Between 75 and 100 prisoners armed with rifles have been in control of key sections of the 1,350-inmate prison since the Easter Sunday rebellion.

About 600 people - mostly women and children - were visiting when the uprising broke out. Authorities differ on whether they are hostages or whether they stayed inside to protect their loved ones from security force reprisals.

About 100 black-helmeted military police arrived Wednesday to reinforce the 1,000 police and army troopers ringing the prison. President Vinicio Cerezo has said they will not use force unless the prisoners try to shoot their way out.

The rebels were described as hardened criminals serving long sentences for crimes such as murder and kidnapping.
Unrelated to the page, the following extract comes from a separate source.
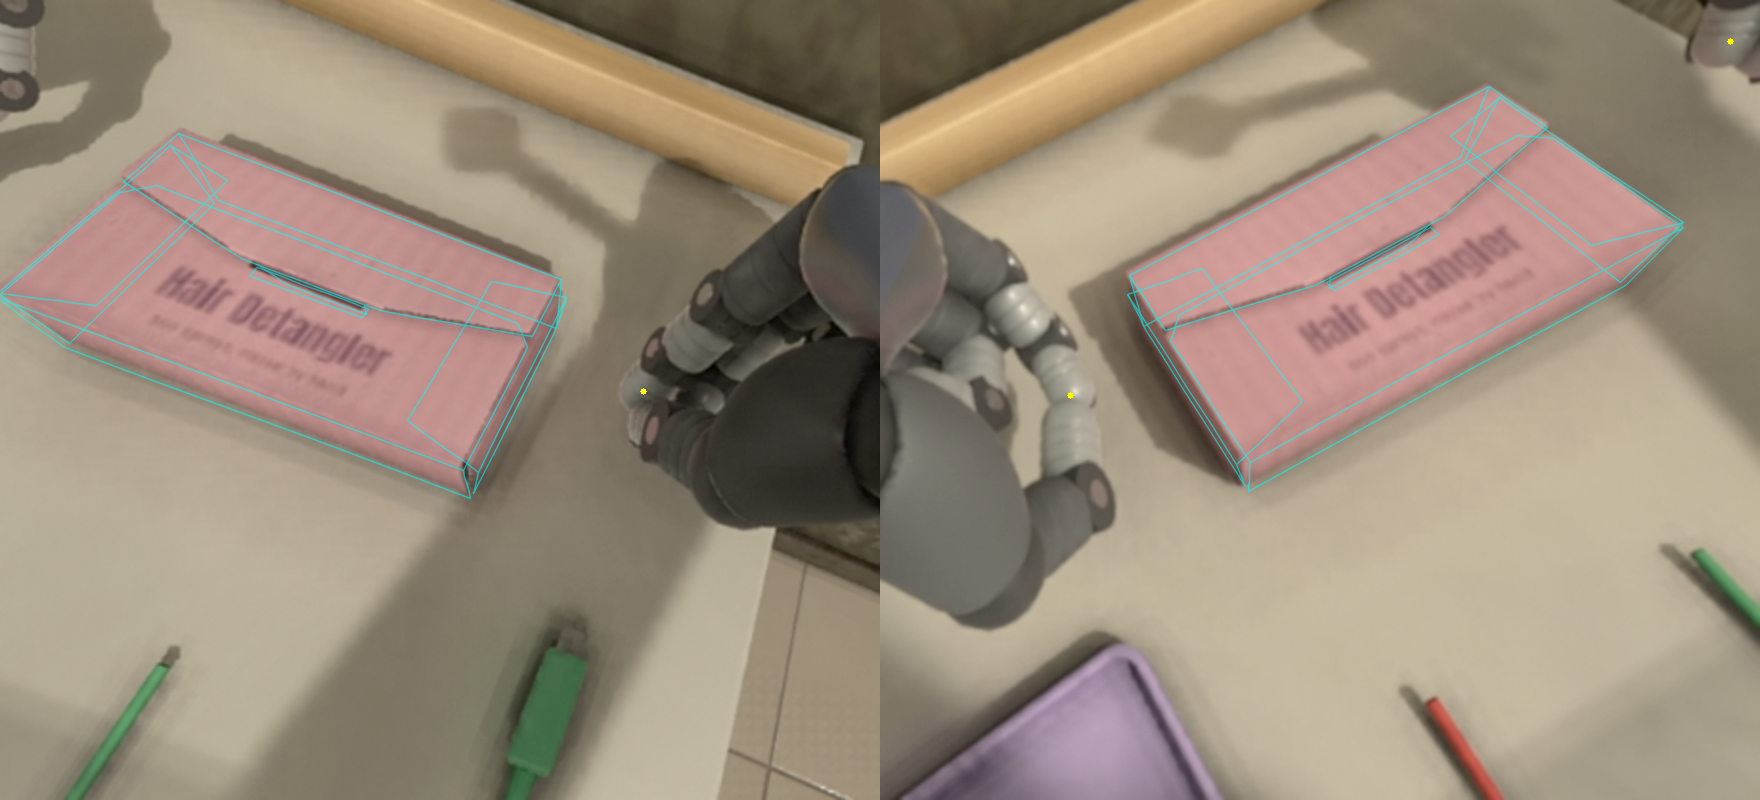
They reportedly include former members of the security forces.

One visitor trapped by the insurrection, 8-year-old tortilla vendor Martin Osorio, was brought out Wednesday by the Red Cross.

The boy, who said he had stayed in the prison kitchen, appeared weak and a bit dazed but said he had not gone hungry.

Convicts not involved in the rebellion and family members who left Pavon on Tuesday said food stocks were almost completely depleted.

″They’ve eaten all the rabbits and chickens,″ said Carlos Mendoza Ramirez, 21, after emerging from the 2 1/2 -square-mile farm complex.

He and about 20 other inmates not involved in the uprising were transferred to another prison after making their way out of Pavon.